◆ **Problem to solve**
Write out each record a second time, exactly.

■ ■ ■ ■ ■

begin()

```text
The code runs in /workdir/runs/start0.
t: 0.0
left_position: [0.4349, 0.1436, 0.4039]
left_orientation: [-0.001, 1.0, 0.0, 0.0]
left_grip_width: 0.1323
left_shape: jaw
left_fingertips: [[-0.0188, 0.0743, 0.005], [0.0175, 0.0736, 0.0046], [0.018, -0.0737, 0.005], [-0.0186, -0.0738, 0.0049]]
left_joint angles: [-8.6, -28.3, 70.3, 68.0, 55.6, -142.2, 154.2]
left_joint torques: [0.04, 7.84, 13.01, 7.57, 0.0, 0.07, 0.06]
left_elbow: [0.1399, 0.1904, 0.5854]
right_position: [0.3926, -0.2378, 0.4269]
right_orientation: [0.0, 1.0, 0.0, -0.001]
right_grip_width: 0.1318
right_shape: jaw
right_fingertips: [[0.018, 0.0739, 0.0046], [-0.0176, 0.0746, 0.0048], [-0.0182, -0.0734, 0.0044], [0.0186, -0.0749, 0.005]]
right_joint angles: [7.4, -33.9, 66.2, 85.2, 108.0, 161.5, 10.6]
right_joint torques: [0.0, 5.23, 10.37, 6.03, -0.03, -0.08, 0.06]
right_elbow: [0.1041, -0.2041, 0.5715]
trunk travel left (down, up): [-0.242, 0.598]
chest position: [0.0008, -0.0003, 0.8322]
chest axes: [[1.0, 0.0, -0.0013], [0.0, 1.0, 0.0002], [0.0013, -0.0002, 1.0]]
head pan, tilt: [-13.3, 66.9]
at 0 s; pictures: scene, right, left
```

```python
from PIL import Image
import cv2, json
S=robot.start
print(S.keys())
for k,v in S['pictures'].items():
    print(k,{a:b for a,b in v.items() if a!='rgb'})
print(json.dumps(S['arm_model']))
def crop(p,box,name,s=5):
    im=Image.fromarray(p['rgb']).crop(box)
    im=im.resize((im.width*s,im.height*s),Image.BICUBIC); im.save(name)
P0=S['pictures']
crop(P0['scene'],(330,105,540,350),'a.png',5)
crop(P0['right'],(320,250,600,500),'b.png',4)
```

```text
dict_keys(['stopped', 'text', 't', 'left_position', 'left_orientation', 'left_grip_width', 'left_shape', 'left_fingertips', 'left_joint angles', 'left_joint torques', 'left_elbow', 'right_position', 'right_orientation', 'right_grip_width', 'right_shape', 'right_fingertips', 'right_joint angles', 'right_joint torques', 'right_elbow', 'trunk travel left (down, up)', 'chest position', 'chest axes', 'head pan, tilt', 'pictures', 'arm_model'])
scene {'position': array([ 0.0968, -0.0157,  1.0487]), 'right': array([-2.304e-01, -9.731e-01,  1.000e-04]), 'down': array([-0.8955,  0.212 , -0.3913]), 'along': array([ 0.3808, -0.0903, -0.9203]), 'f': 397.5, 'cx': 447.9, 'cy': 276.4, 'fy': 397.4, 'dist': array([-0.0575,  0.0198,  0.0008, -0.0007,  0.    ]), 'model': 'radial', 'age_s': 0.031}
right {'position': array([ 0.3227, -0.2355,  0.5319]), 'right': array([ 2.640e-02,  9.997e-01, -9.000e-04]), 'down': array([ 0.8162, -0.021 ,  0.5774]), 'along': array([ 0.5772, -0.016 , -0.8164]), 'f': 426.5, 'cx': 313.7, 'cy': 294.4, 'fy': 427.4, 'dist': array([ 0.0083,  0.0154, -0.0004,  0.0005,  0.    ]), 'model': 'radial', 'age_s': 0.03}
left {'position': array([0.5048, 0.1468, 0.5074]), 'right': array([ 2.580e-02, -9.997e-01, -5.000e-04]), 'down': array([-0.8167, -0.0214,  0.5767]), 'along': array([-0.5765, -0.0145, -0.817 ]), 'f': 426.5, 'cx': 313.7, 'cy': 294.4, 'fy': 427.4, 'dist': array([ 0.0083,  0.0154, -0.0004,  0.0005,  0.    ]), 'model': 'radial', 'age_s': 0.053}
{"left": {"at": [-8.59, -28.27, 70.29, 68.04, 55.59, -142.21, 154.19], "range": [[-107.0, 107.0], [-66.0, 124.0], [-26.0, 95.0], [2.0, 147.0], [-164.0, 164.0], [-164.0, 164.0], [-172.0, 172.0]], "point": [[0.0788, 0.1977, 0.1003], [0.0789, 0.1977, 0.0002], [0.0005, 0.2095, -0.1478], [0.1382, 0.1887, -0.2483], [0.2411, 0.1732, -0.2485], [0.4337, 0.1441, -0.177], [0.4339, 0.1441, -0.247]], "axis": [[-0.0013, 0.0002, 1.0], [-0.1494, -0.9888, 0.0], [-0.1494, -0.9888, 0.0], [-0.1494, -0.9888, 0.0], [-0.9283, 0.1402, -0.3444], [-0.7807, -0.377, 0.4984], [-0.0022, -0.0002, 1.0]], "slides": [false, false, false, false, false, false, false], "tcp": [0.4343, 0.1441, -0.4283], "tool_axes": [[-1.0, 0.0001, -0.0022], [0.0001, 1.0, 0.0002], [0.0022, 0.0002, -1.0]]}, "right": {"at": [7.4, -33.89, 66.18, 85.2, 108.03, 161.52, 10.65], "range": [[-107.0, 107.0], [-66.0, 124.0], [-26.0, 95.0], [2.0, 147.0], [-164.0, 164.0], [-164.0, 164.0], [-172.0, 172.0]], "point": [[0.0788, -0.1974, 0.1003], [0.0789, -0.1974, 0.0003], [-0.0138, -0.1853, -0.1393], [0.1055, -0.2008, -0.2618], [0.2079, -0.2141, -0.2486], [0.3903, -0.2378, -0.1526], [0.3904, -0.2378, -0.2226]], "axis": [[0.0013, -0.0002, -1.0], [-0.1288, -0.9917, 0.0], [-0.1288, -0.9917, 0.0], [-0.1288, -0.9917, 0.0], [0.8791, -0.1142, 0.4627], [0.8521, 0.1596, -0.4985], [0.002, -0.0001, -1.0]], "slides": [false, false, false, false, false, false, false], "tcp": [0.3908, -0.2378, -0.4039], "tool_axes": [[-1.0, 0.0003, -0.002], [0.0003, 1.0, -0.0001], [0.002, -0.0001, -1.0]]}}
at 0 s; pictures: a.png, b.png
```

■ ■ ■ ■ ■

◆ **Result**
begin()

```text
The code runs in /workdir/runs/start0.
t: 0.0
left_position: [0.4349, 0.1436, 0.4039]
left_orientation: [-0.001, 1.0, 0.0, 0.0]
left_grip_width: 0.1323
left_shape: jaw
left_fingertips: [[-0.0188, 0.0743, 0.005], [0.0175, 0.0736, 0.0046], [0.018, -0.0737, 0.005], [-0.0186, -0.0738, 0.0049]]
left_joint angles: [-8.6, -28.3, 70.3, 68.0, 55.6, -142.2, 154.2]
left_joint torques: [0.04, 7.84, 13.01, 7.57, 0.0, 0.07, 0.06]
left_elbow: [0.1399, 0.1904, 0.5854]
right_position: [0.3926, -0.2378, 0.4269]
right_orientation: [0.0, 1.0, 0.0, -0.001]
right_grip_width: 0.1318
right_shape: jaw
right_fingertips: [[0.018, 0.0739, 0.0046], [-0.0176, 0.0746, 0.0048], [-0.0182, -0.0734, 0.0044], [0.0186, -0.0749, 0.005]]
right_joint angles: [7.4, -33.9, 66.2, 85.2, 108.0, 161.5, 10.6]
right_joint torques: [0.0, 5.23, 10.37, 6.03, -0.03, -0.08, 0.06]
right_elbow: [0.1041, -0.2041, 0.5715]
trunk travel left (down, up): [-0.242, 0.598]
chest position: [0.0008, -0.0003, 0.8322]
chest axes: [[1.0, 0.0, -0.0013], [0.0, 1.0, 0.0002], [0.0013, -0.0002, 1.0]]
head pan, tilt: [-13.3, 66.9]
at 0 s; pictures: scene, right, left
```

```python
from PIL import Image
import cv2, json
S=robot.start
print(S.keys())
for k,v in S['pictures'].items():
    print(k,{a:b for a,b in v.items() if a!='rgb'})
print(json.dumps(S['arm_model']))
def crop(p,box,name,s=5):
    im=Image.fromarray(p['rgb']).crop(box)
    im=im.resize((im.width*s,im.height*s),Image.BICUBIC); im.save(name)
P0=S['pictures']
crop(P0['scene'],(330,105,540,350),'a.png',5)
crop(P0['right'],(320,250,600,500),'b.png',4)
```

```text
dict_keys(['stopped', 'text', 't', 'left_position', 'left_orientation', 'left_grip_width', 'left_shape', 'left_fingertips', 'left_joint angles', 'left_joint torques', 'left_elbow', 'right_position', 'right_orientation', 'right_grip_width', 'right_shape', 'right_fingertips', 'right_joint angles', 'right_joint torques', 'right_elbow', 'trunk travel left (down, up)', 'chest position', 'chest axes', 'head pan, tilt', 'pictures', 'arm_model'])
scene {'position': array([ 0.0968, -0.0157,  1.0487]), 'right': array([-2.304e-01, -9.731e-01,  1.000e-04]), 'down': array([-0.8955,  0.212 , -0.3913]), 'along': array([ 0.3808, -0.0903, -0.9203]), 'f': 397.5, 'cx': 447.9, 'cy': 276.4, 'fy': 397.4, 'dist': array([-0.0575,  0.0198,  0.0008, -0.0007,  0.    ]), 'model': 'radial', 'age_s': 0.031}
right {'position': array([ 0.3227, -0.2355,  0.5319]), 'right': array([ 2.640e-02,  9.997e-01, -9.000e-04]), 'down': array([ 0.8162, -0.021 ,  0.5774]), 'along': array([ 0.5772, -0.016 , -0.8164]), 'f': 426.5, 'cx': 313.7, 'cy': 294.4, 'fy': 427.4, 'dist': array([ 0.0083,  0.0154, -0.0004,  0.0005,  0.    ]), 'model': 'radial', 'age_s': 0.03}
left {'position': array([0.5048, 0.1468, 0.5074]), 'right': array([ 2.580e-02, -9.997e-01, -5.000e-04]), 'down': array([-0.8167, -0.0214,  0.5767]), 'along': array([-0.5765, -0.0145, -0.817 ]), 'f': 426.5, 'cx': 313.7, 'cy': 294.4, 'fy': 427.4, 'dist': array([ 0.0083,  0.0154, -0.0004,  0.0005,  0.    ]), 'model': 'radial', 'age_s': 0.053}
{"left": {"at": [-8.59, -28.27, 70.29, 68.04, 55.59, -142.21, 154.19], "range": [[-107.0, 107.0], [-66.0, 124.0], [-26.0, 95.0], [2.0, 147.0], [-164.0, 164.0], [-164.0, 164.0], [-172.0, 172.0]], "point": [[0.0788, 0.1977, 0.1003], [0.0789, 0.1977, 0.0002], [0.0005, 0.2095, -0.1478], [0.1382, 0.1887, -0.2483], [0.2411, 0.1732, -0.2485], [0.4337, 0.1441, -0.177], [0.4339, 0.1441, -0.247]], "axis": [[-0.0013, 0.0002, 1.0], [-0.1494, -0.9888, 0.0], [-0.1494, -0.9888, 0.0], [-0.1494, -0.9888, 0.0], [-0.9283, 0.1402, -0.3444], [-0.7807, -0.377, 0.4984], [-0.0022, -0.0002, 1.0]], "slides": [false, false, false, false, false, false, false], "tcp": [0.4343, 0.1441, -0.4283], "tool_axes": [[-1.0, 0.0001, -0.0022], [0.0001, 1.0, 0.0002], [0.0022, 0.0002, -1.0]]}, "right": {"at": [7.4, -33.89, 66.18, 85.2, 108.03, 161.52, 10.65], "range": [[-107.0, 107.0], [-66.0, 124.0], [-26.0, 95.0], [2.0, 147.0], [-164.0, 164.0], [-164.0, 164.0], [-172.0, 172.0]], "point": [[0.0788, -0.1974, 0.1003], [0.0789, -0.1974, 0.0003], [-0.0138, -0.1853, -0.1393], [0.1055, -0.2008, -0.2618], [0.2079, -0.2141, -0.2486], [0.3903, -0.2378, -0.1526], [0.3904, -0.2378, -0.2226]], "axis": [[0.0013, -0.0002, -1.0], [-0.1288, -0.9917, 0.0], [-0.1288, -0.9917, 0.0], [-0.1288, -0.9917, 0.0], [0.8791, -0.1142, 0.4627], [0.8521, 0.1596, -0.4985], [0.002, -0.0001, -1.0]], "slides": [false, false, false, false, false, false, false], "tcp": [0.3908, -0.2378, -0.4039], "tool_axes": [[-1.0, 0.0003, -0.002], [0.0003, 1.0, -0.0001], [0.002, -0.0001, -1.0]]}}
at 0 s; pictures: a.png, b.png
```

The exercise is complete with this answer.